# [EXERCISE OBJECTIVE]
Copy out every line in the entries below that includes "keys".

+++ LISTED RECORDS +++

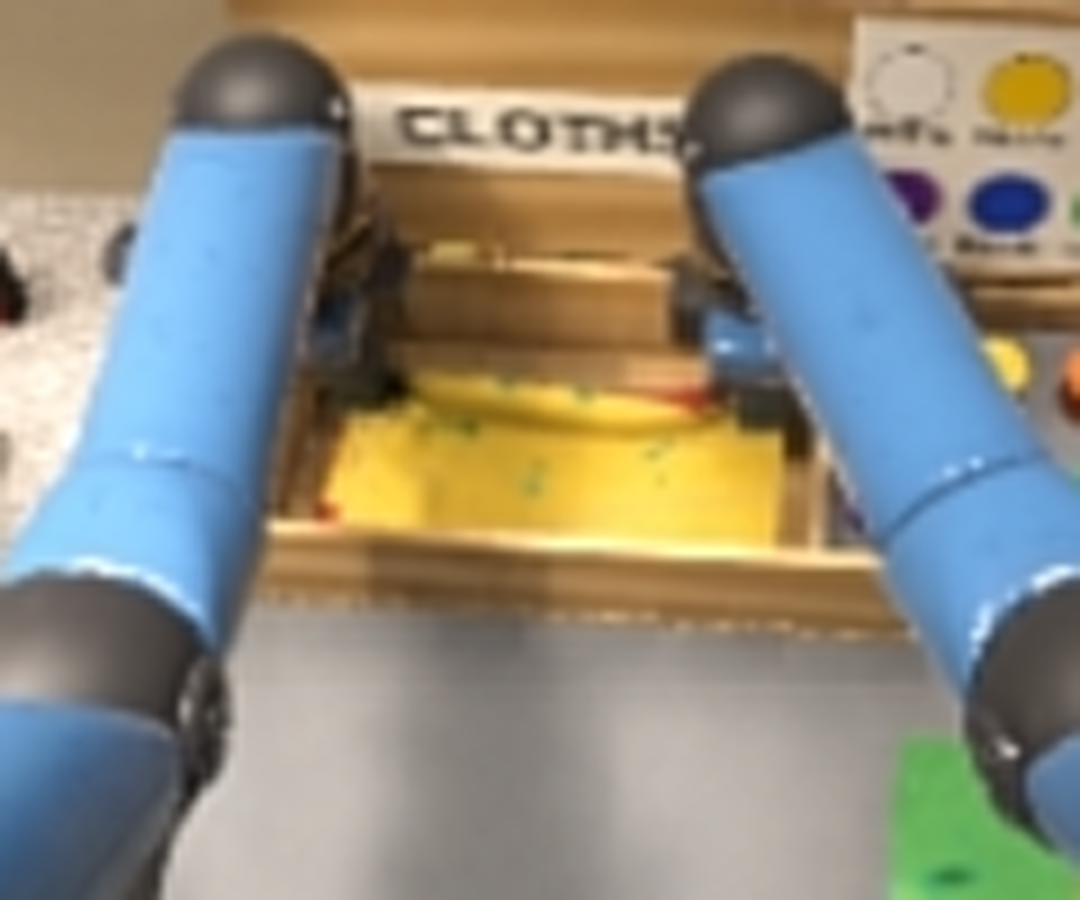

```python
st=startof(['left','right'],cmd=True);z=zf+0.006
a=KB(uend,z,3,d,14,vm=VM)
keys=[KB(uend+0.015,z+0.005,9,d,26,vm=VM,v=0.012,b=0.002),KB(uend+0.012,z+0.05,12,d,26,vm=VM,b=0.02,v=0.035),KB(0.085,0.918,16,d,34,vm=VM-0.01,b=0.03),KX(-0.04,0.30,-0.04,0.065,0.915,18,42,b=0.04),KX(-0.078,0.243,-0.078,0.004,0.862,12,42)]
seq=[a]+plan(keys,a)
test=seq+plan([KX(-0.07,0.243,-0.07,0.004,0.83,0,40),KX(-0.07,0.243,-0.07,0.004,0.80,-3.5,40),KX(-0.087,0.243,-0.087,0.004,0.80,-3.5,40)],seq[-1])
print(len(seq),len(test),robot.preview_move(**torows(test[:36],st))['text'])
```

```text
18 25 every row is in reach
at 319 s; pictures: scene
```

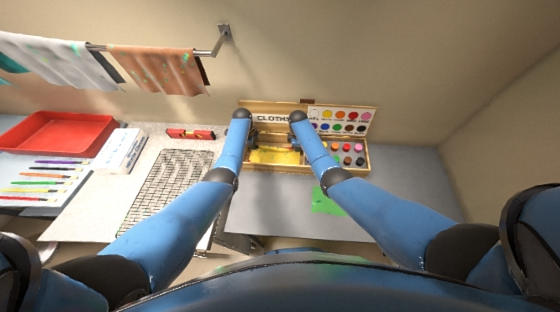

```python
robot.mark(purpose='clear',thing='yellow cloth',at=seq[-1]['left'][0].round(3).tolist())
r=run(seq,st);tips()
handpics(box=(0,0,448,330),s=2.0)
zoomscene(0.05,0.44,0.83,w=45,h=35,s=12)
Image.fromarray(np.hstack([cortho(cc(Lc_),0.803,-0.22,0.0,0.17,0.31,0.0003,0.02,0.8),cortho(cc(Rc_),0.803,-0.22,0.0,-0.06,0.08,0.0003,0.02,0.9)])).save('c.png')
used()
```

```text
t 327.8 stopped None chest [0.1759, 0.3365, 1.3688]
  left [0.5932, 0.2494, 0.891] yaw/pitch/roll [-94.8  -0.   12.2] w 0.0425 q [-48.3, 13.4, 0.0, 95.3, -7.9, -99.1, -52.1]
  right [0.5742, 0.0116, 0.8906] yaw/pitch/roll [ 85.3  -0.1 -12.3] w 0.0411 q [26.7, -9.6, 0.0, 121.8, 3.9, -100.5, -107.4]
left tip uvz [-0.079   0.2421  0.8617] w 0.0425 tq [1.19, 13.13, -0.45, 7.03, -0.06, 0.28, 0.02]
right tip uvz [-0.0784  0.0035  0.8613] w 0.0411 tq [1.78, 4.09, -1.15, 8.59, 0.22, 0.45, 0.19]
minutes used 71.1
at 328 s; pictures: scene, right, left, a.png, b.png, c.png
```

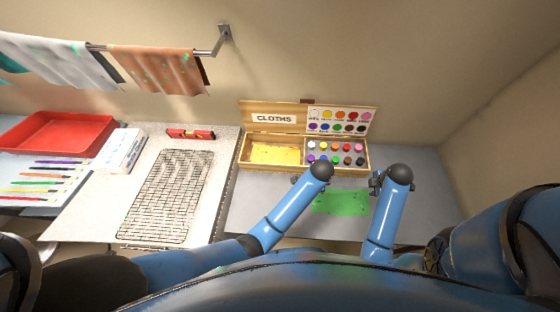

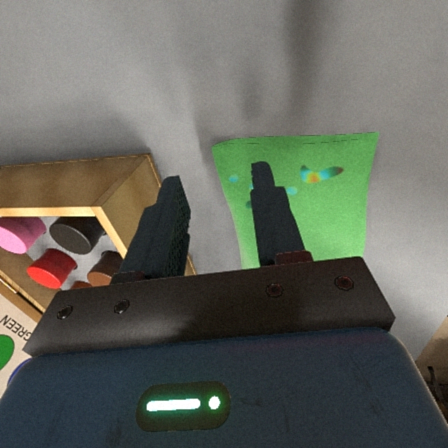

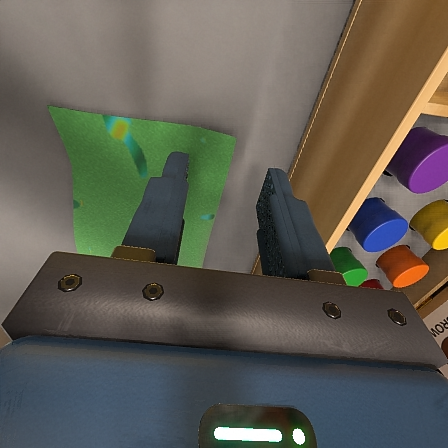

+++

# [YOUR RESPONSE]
keys=[KB(uend+0.015,z+0.005,9,d,26,vm=VM,v=0.012,b=0.002),KB(uend+0.012,z+0.05,12,d,26,vm=VM,b=0.02,v=0.035),KB(0.085,0.918,16,d,34,vm=VM-0.01,b=0.03),KX(-0.04,0.30,-0.04,0.065,0.915,18,42,b=0.04),KX(-0.078,0.243,-0.078,0.004,0.862,12,42)]
seq=[a]+plan(keys,a)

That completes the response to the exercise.